Begrippenlijst
Ademhalingsinsufficiëntie: ernstig tekortschieten of stoppen van de ademhaling
Artrose: gewrichtsslijtage
Aspiratiepneumonie: longontsteking door het verslikken in voedsel
B-formulier: doodsoorzakenverklaring, afgegeven door een arts op een formulier dat door
de WHO is vastgesteld om de causale keten van ziekten of aandoeningen die aan het overlijden ten grondslag ligt (deel 1) en ziekten of aandoeningen die aan het overlijden hebben bijgedragen (deel 2) te rapporteren (WHO, 2016). Dit formulier wordt opgestuurd naar het CBS en daar verwerkt ten behoeve van de Doodsoorzakenstatistiek. Ter onderscheid van het A-formulier dat in Nederland wordt gebruikt voor de administratieve registratie van sterfgevallen door gemeenten. Op het A-formulier wordt aangegeven dat iemand is overleden. Het bevat geen doodsoorzaken of andere medische gegevens. Zie.
Cachexie: ernstige vermagering of uittering door ernstige ziekten (bijvoorbeeld kanker) of langdurig onvoldoende voedselopname (bijvoorbeeld bij dementie).
Clustering: het samen voorkomen van doodsoorzaken bij dezelfde persoon, vaker dan op basis van toeval kan worden verwacht.
Codering: het toekennen van een ICD-10 code, bestaande uit een letter en twee tot vijf cijfers, aan een ziekte of aandoening ten behoeve van statistische bewerking en verslaglegging.
Co-morbiditeit: het samen voorkomen van twee of meer ziekten bij dezelfde persoon waarbij de ene ziekte de oorzaak is van de andere, bijvoorbeeld: suikerziekte en chronisch nierfalen.
COPD: Chronisch Obstructief Longlijden gepaard gaande met benauwdheid en hoesten.
CVA: Cerebrovasculair accident (beroerte, hersenbloeding of herseninfarct)
Dementie: hersenziekte gekenmerkt door geheugenverlies, tekortschieten van verstandelijke vermogens en/of het niet meer kunnen verzorgen van zichzelf
Diabetes Mellitus: suikerziekte
Dehydratie: ernstige vorm van uitdroging door verminderde vochtopname
Doodsoorzaak:
- Onderliggende: ziekte of aandoening die de causale keten van het overlijden in gang heeft gezet
- Directe: ziekte of aandoening die de aanleiding vormde tot overlijden
- Bijdragende: ziekte of aandoening die het overlijden (mede) heeft veroorzaakt, maar niet het begin van de causale keten is
Endocriene stoornissen: ziekten van hormoonproducerende organen (bijvoorbeeld: alvleesklier, schildklier, bijnier) en/of hun gevolgen voor de stofwisseling (dehydratie, cachexie).

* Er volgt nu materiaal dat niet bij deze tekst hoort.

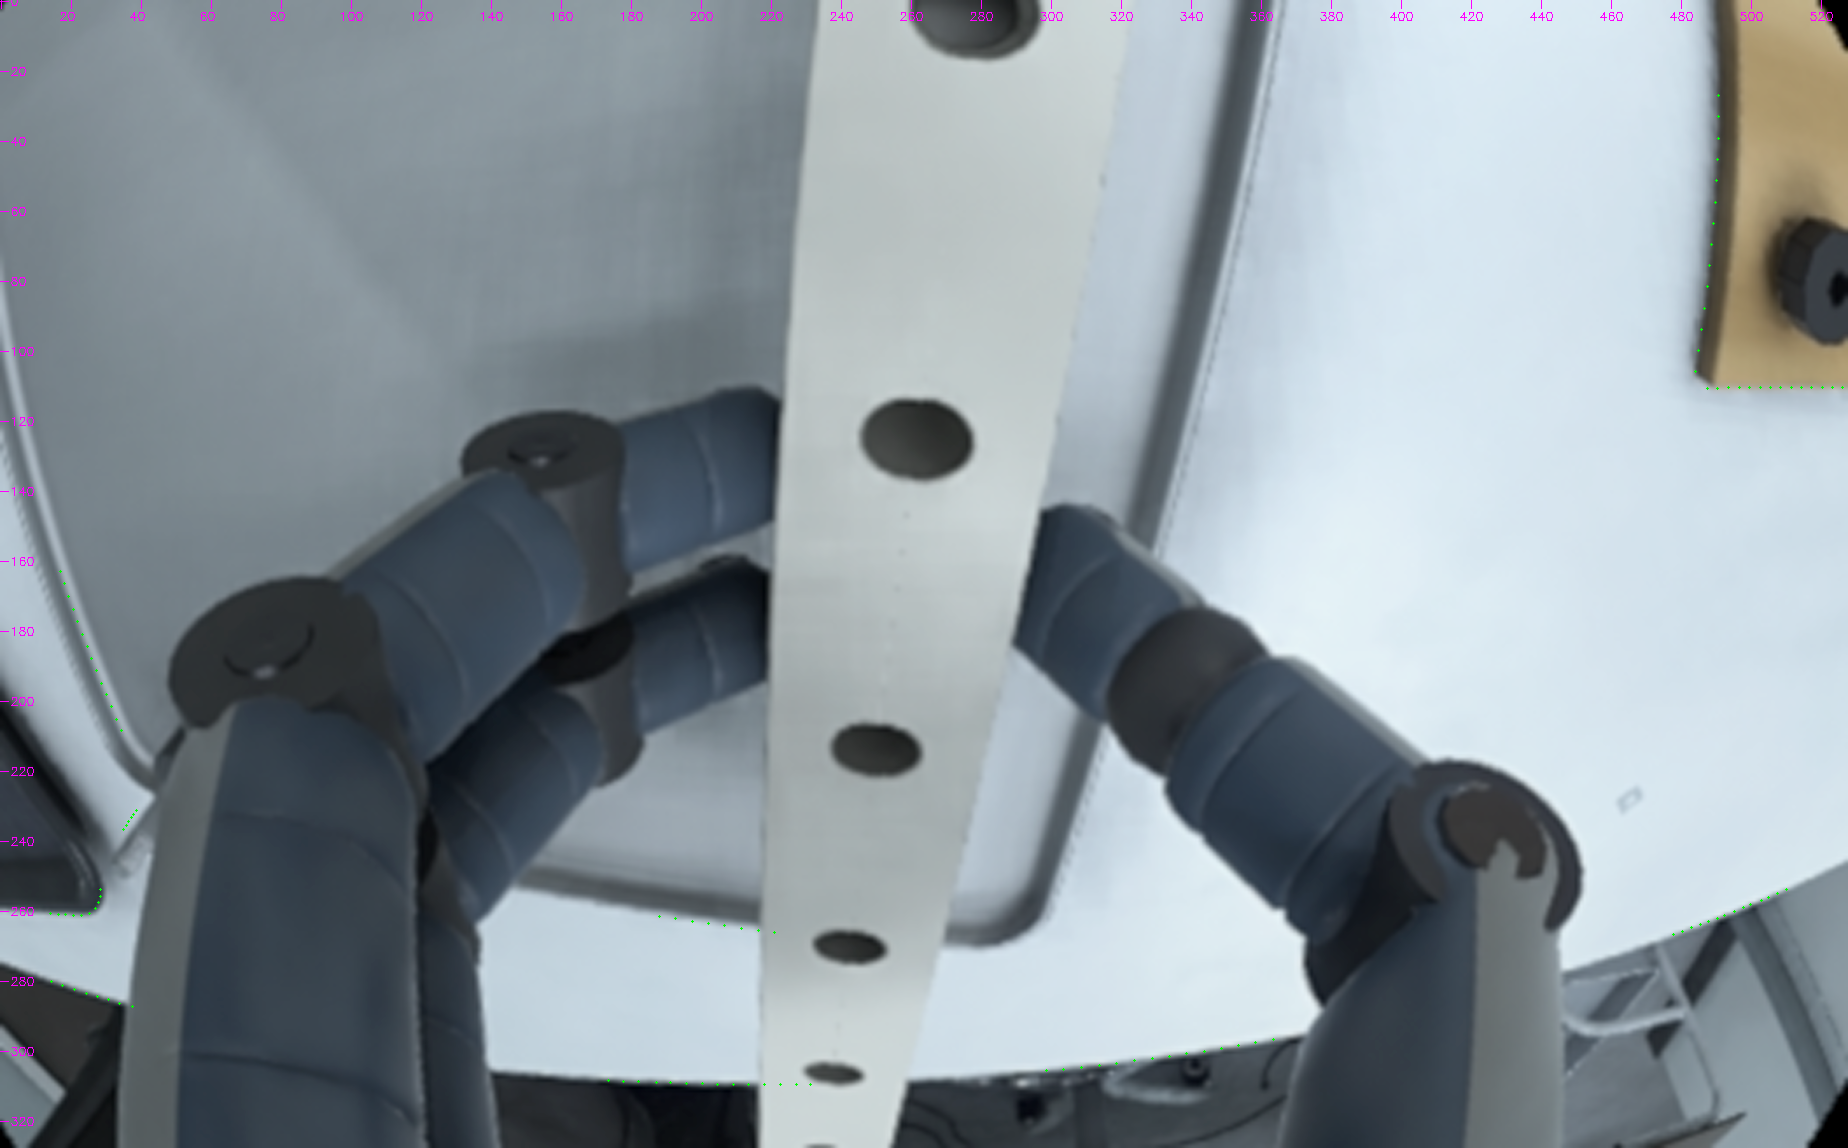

Hypertensie: hoge bloeddruk
Iris: naam van de software die het CBS gebruikt om B-formulieren te coderen en één onderliggende doodsoorzaak per persoon aan te wijzen (Iris Institute, 2014).
ICD-10: indeling (classificatie) van ziekten en aandoeningen, opgesteld en voorgeschreven door de Wereld Gezondheidsorganisatie (WHO). Sinds 1996 gebruikt het CBS de 10e versie van deze classificatie voor de codering van doodsoorzaken.
Metastase: uitzaaiing (van kanker)
Multimorbiditeit: het onafhankelijk van elkaar samen voorkomen van twee of meer ziekten of aandoeningen bij dezelfde persoon, bijvoorbeeld: hartinfarct en COPD.
Nieuwvorming: medische aanduiding van kanker.
- maligne: kwaadaardige kanker (doorgroei of uitzaaiing)
- benigne: goedaardige kanker (lokale en begrensde groei)
Noodzakelijk en voldoende oorzaak: ziekte of aandoening zonder welke de persoon niet zou zijn overleden, en waarbij geen enkele andere ziekte een rol van betekenis heeft gespeeld (bijvoorbeeld: uitgezaaide longkanker).
Pneumonie: longontsteking
Pneumosepsis: bloedvergiftiging (sepsis) vanuit een infectie van de longen
Sepsis: bloedvergiftiging ten gevolge van een infectie
Tekenen van overlijden: Uitwendig waarneembare verschijnselen die aangeven dat een persoon is overleden. Volgens INED (2009): hart-, ademhalingstilstand of staken van de bloedsomloop (shock).
WHO: World Health Organization, wereld gezondheidsorganisatie. Een vereniging van 192 landen, waaronder Nederland, die gezamenlijk gezondheidsbeleid proberen te maken. Het publiceren van doodsoorzakengegevens is hier een onderdeel van.